Die aufgezeichneten Audio-Daten, Bildschirmfotos und Textdokumente sind nur mangelhaft geschützt, die Befehle der Software sogar völlig unverschlüsselt. Weder die Kommandos an den Trojaner noch dessen Antworten sind in irgendeiner Form der Authentifizierung geschützt, heißt es in dem Bericht. Das ermöglicht Dritten nicht nur den Zugriff auf die brisanten Daten, sie könnten auch die Ergebnisse des Trojaners manipulieren und gefälschte Daten abliefern. Die schlechten Sicherheitsvorkehrungen wirken sich nicht nur auf den bespitzelten Bürger aus: Da die Kommunikationswege des Programms offenliegen, sind auch Angriffe auf die Infrastruktur der Betreiber denkbar. Der CCC verzichtete auf diesen Test, andere Hacker sind vielleicht weniger nachsichtig.
Wie gelangt der Trojaner auf den Rechner?
Der Trojaner kann auf zwei Wegen auf den Rechner des Nutzers gelangen. Bei der ersten Möglichkeit benötigen die Betreiber direkten Zugriff auf den Computer, auf dem das Programm laufen soll. Dazu müsste der Computer beispielsweise beschlagnahmt oder in die Wohnung eingebrochen werden, um die Software anschließend zu installieren. Bei der zweiten Möglichkeit wird das Tool über das Internet heruntergeladen, so wie jede andere Schadsoftware auch. Beliebte Verbreitungswege sind infizierte E-Mail-Anhänge oder verseuchte Internetseiten, die schon beim Aufrufen der Website den Schädling installieren. Der gefundene Trojaner basiert auf dem Betriebssystem Windows, ob auch Nutzer von Linux- oder Macintosh-Rechnern betroffen sind, ist derzeit unklar.
Ist das Programm einmal installiert, fährt es sich bei jedem Start des Computers hoch und verbindet sich mit einem Server im Internet, an den es seine Inhalte sendet. Wie die Analysen des CCC zeigten, befindet sich der Server in den USA, um das wahre Ziel des Datenversands zu verschleiern. Problematisch: Die Steuerung der Computerwanze findet jenseits des Geltungsbereiches der einzelnen Länder statt, die schlechte Verschlüsselung des Programms erlaubt es Dritten, sich in den Datenversand einzuklinken. Sollten die Daten eines deutschen Bürgers im Ausland verloren gehen, bleibt es fraglich, ob der betroffene Bürger sein Grundrecht auf wirksamen Rechtsbehelf ausüben kann.

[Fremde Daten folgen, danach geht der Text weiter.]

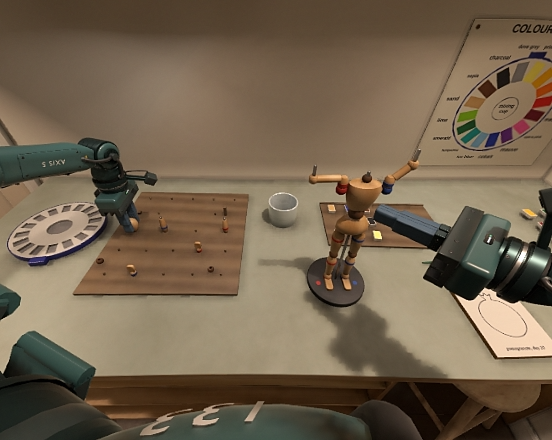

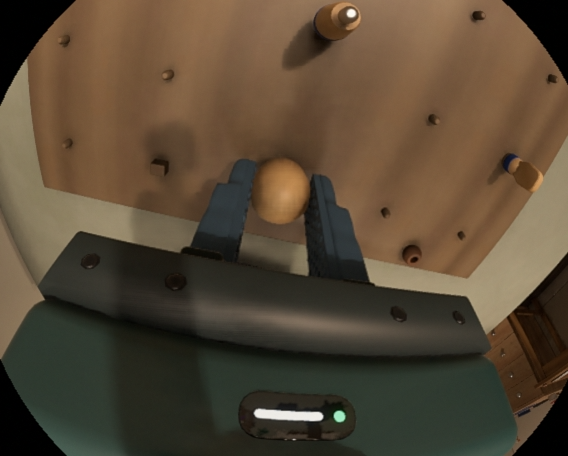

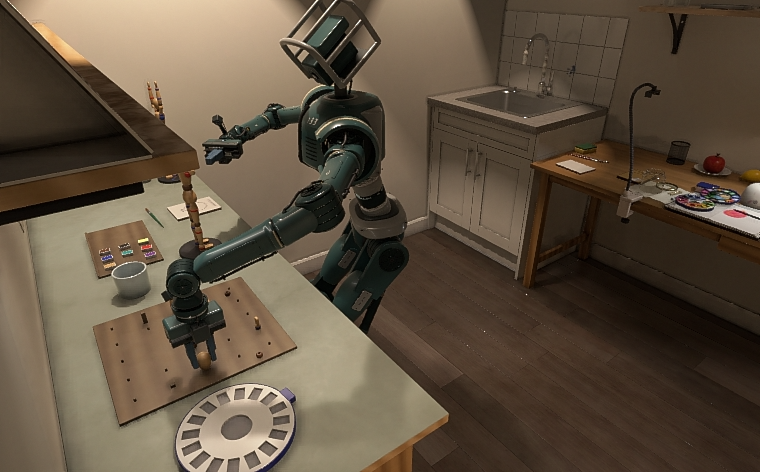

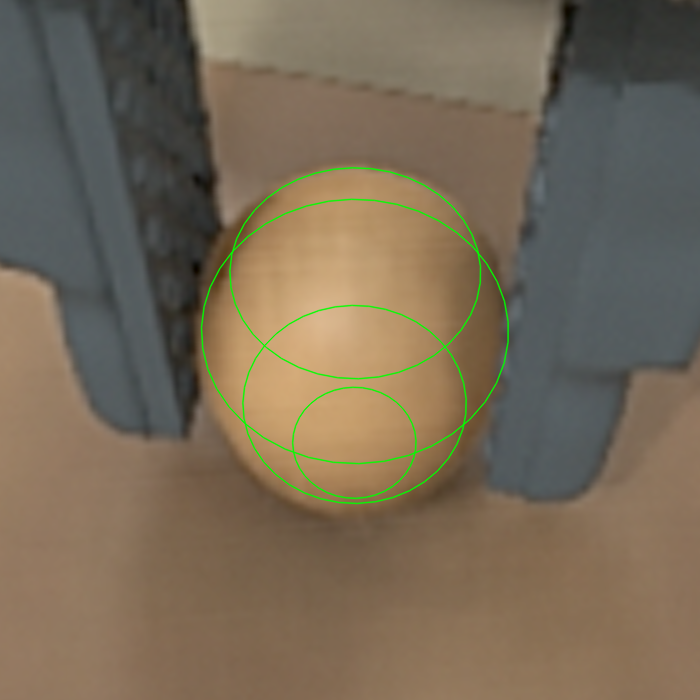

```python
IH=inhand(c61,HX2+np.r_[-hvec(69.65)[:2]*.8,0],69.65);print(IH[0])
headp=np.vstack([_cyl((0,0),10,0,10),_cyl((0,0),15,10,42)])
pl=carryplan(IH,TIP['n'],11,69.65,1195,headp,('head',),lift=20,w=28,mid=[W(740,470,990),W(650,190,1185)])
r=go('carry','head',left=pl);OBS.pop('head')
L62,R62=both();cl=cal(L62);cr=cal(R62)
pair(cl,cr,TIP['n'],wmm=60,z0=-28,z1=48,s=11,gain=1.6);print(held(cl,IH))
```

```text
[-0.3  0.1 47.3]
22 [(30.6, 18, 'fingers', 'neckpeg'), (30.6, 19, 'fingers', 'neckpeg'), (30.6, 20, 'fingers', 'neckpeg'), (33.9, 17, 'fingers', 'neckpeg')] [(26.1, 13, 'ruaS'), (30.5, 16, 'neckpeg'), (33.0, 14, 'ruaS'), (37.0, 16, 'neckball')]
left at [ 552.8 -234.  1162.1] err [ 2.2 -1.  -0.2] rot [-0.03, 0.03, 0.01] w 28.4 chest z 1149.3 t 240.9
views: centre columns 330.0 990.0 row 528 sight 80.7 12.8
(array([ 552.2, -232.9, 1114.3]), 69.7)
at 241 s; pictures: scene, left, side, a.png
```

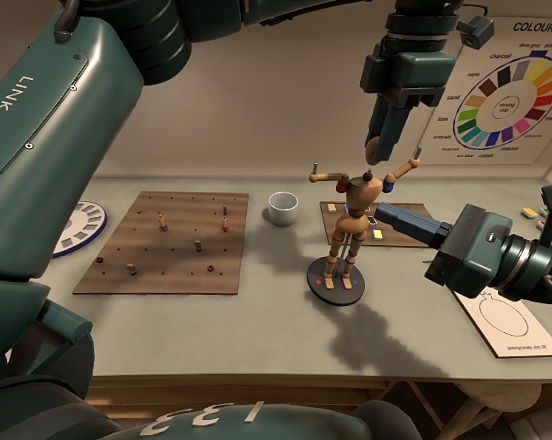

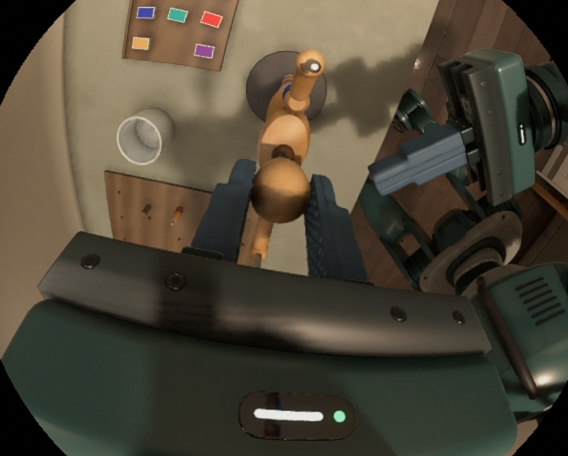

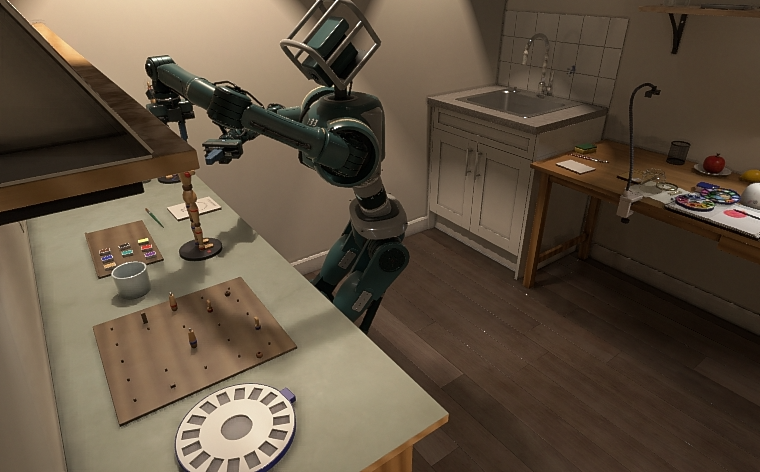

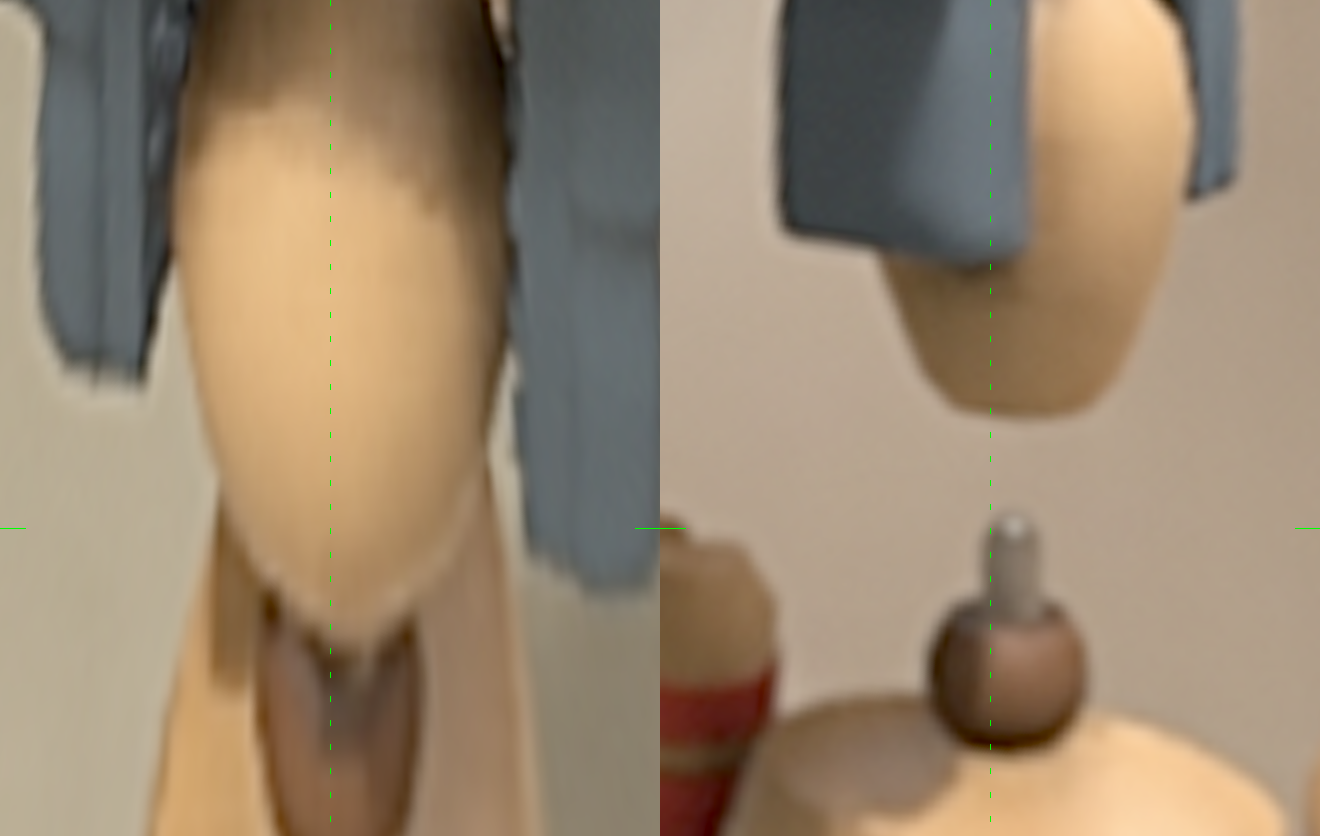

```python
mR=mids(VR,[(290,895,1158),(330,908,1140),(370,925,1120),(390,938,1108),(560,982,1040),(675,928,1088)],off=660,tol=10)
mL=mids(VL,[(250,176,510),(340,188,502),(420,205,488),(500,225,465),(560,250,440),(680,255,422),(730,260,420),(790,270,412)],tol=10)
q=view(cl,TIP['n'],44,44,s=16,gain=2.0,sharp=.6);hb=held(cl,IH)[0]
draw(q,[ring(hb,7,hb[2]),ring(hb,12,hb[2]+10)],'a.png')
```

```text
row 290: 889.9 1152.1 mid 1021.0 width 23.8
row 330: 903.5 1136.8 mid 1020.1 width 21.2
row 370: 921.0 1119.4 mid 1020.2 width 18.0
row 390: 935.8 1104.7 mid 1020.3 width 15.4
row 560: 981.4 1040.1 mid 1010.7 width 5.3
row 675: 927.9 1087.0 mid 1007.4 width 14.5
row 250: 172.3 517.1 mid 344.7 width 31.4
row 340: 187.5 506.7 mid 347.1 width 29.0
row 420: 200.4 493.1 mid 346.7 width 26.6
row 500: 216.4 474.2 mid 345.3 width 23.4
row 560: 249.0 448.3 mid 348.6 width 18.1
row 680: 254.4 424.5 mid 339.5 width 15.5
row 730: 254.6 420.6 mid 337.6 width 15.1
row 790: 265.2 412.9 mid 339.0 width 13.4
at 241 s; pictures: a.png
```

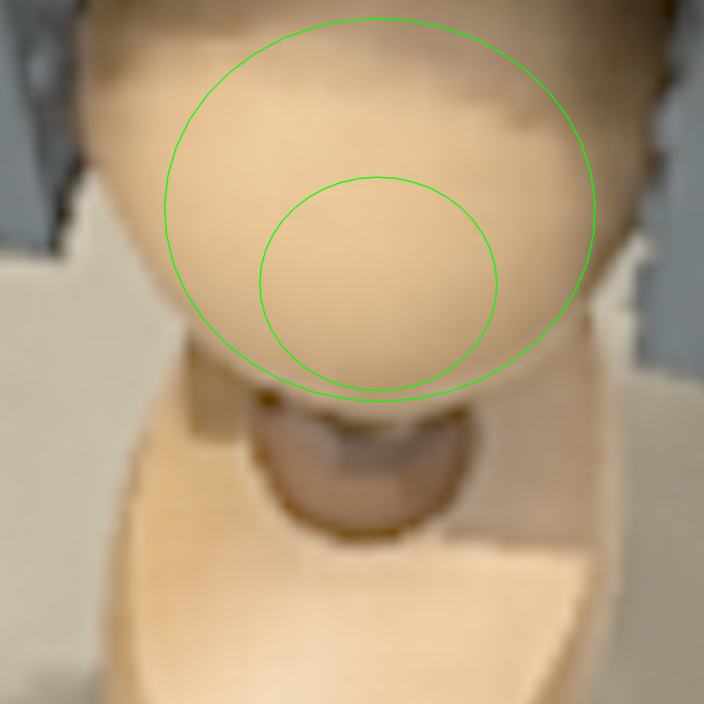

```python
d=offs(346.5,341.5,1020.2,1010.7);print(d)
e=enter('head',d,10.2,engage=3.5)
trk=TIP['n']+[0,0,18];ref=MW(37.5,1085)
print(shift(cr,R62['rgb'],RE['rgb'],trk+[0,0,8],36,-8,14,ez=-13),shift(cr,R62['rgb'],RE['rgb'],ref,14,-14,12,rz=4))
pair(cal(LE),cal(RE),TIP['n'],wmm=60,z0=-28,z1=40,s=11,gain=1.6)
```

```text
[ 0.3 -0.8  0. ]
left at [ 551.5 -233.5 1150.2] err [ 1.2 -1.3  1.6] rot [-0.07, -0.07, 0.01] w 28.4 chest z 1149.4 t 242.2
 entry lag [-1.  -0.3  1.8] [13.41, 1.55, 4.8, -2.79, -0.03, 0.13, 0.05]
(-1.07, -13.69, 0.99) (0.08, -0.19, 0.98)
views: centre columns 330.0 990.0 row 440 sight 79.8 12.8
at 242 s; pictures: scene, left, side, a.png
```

Kann man sich gegen den Trojaner schützen?
Ein Schutz gegen den Staatstrojaner ist nur schwer möglich. Zum Einen wird das Tool von gängiger Antivirensoftware nicht erkannt. Zum Anderen ist das Programm sehr tief in das System eingebaut und darauf spezialisiert, unbemerkt zu bleiben. Dennoch gibt es ein paar Wege, den unliebsamen Datenschnüffler loszuwerden: Zunächst muss der Datenverkehr des eigenen Rechners genau überwacht werden. Sendet der Computer regelmäßig große Datenpakete, ohne dass man es veranlasst hat, steckt möglicherweise mehr dahinter.
Für die Außen-Kommunikation verwendet der Trojaner den TCP-Port 443. Über diesen Port kommuniziert der Trojaner in seinem eigenen Sprach-Protokoll, weshalb der Trojaner von einer guten Firewall erkannt und geblockt werden kann.
Der Chaos Computer Club fordert klarere Gesetze im Umgang mit Online-Durchsuchungen. Ebenso sollten illegal erlangte Beweise vor Gericht nicht mehr verwendet werden dürfen - bislang dürfen mit Hilfe von Trojanern erstellte Screenshots für eine Anklage genutzt werden, auch wenn die Dateien nicht auf rechtmäßigem Weg beschafft worden sind. Einen Sieger dürfte es in dieser Debatte schon einmal geben: Die Piratenpartei macht es sich seit Jahren zur Aufgabe, gegen den Datenwahn der Regierungen vorzugehen. Jetzt zeigt sich, dass noch nicht genug unternommen wurde.